Congressman Doug LaMalfa (R-Calif.) and Congressman Cliff Bentz (R-Ore.) announced a $57 million dollar aid and relief proposal to assist the Klamath Basin. Last week, the Bureau of Reclamation (BOR) updated their water projections and declared that no water will be delivered to farmers, towns, or wildlife in the Klamath Project. LaMalfa and Bentz have called for immediate action from the Biden Administration to bring additional aid to the area. Many farmers, having been informed earlier in the year they would receive some water, tilled ground, applied fertilizers, and planted crops. Without water, those crops will now die, causing huge economic impacts to the region. BOR is also curtailing water to the wildlife refuges that are home to millions of migrating shore birds. In 2020, a lack of water contributed to a botulism outbreak at the refuge that killed over 60,000 ducks and shorebirds. Locals in the area have gone to great lengths to help the refuge that include leaving extra grain in field and providing additional water. This year, with no water for farmers, local towns, or the environment, the economy and wildlife will suffer a devastating blow.

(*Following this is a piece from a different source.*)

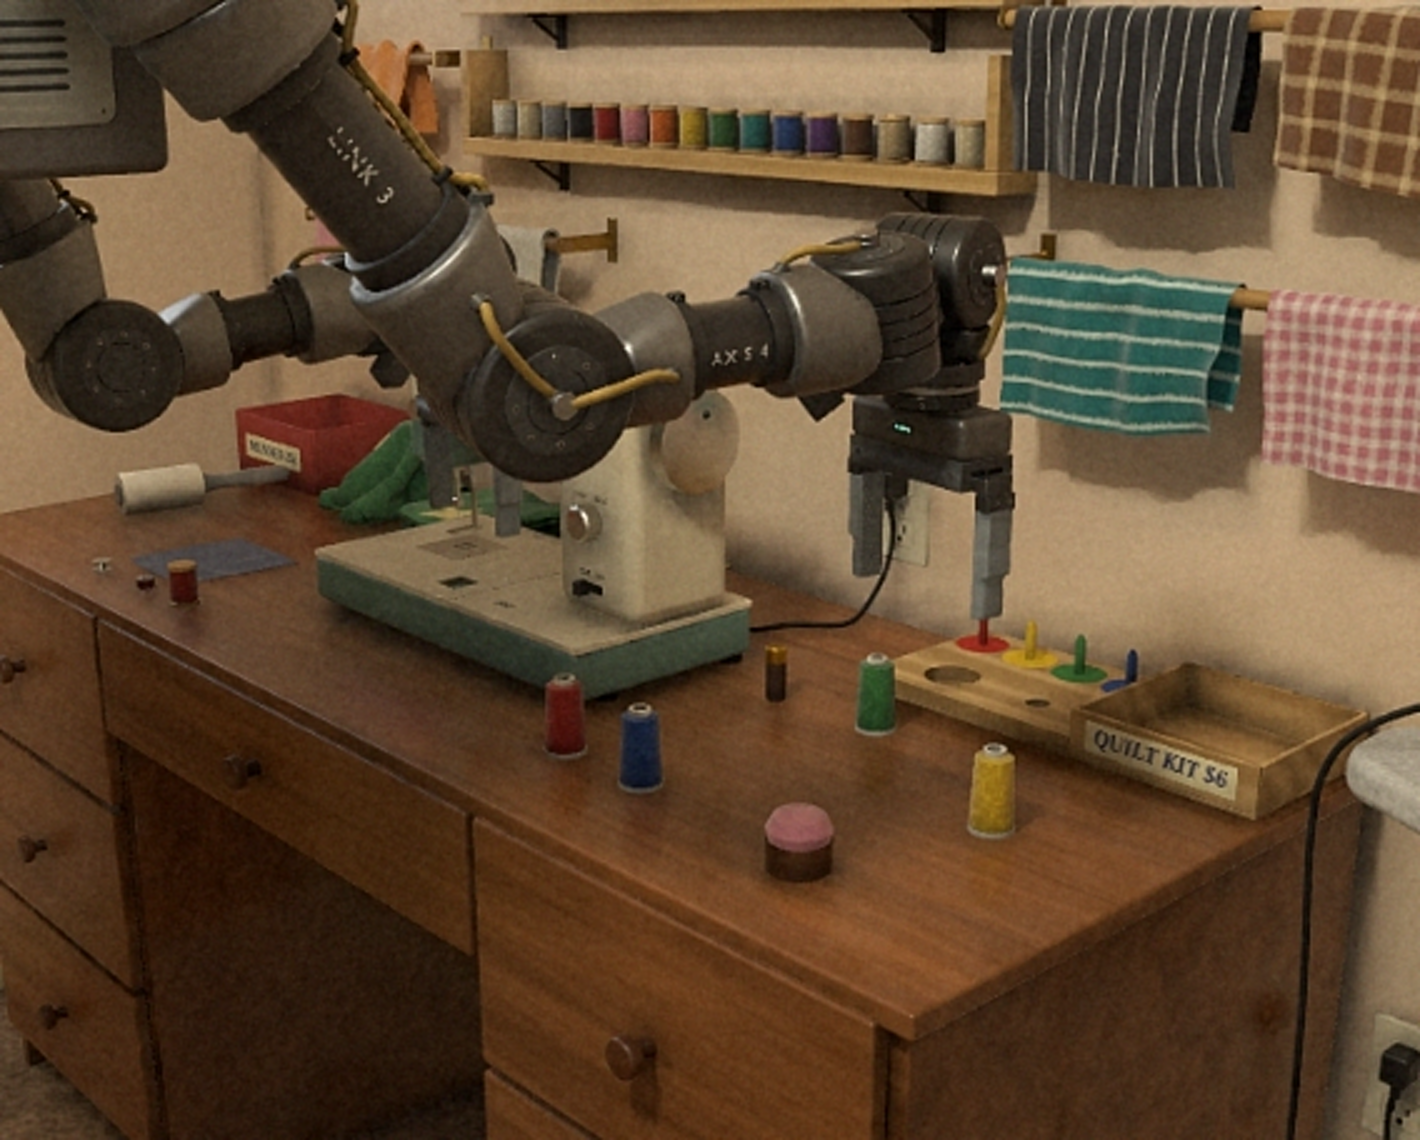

Numerous court cases have settled that the stored water in Upper Klamath Lake belongs to the irrigators. They pay for the dam, its operations, and the canals. BOR is a federal administrator of the project but owns no right to the water stored in the lake. Southern Oregon and Northern California Tribes also have a “time immemorial right” to have water flow through the river, but do not own “stored water” in the lake. Currently, over 300,000 acre feet of water is stored in the lake, but BOR will seize the water owned by farmers, without compensation, to meet their Endangered Species Act requirements for competing species: salmon in the Klamath River and suckerfish in Upper Klamath Lake. Under the BOR’s updated delivery schedule everyone loses: fish, farmers, local residents, and wildlife.

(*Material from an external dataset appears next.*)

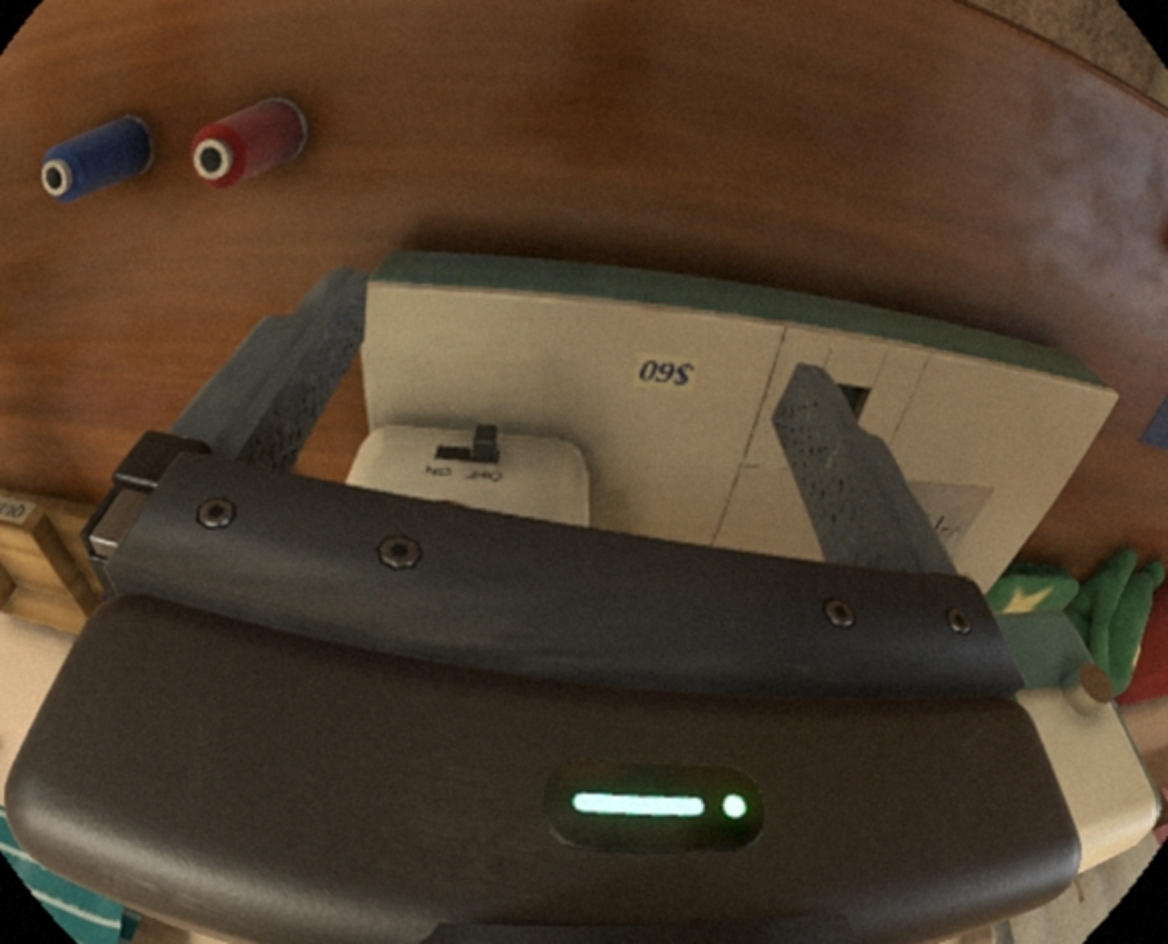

LaMalfa said: “Last week’s decision by the Bureau of Reclamation to eliminate water deliveries to farmers and wildlife is absolutely crippling to the Klamath Basin. The federal government has failed to properly manage the water in the Basin, and Congress must take action to help prevent further damage to the area’s residents, crops, and wildlife. Congressman Bentz and I are committed to offer solutions and will work with any partner to help deliver needed aid and get the region through this crisis.”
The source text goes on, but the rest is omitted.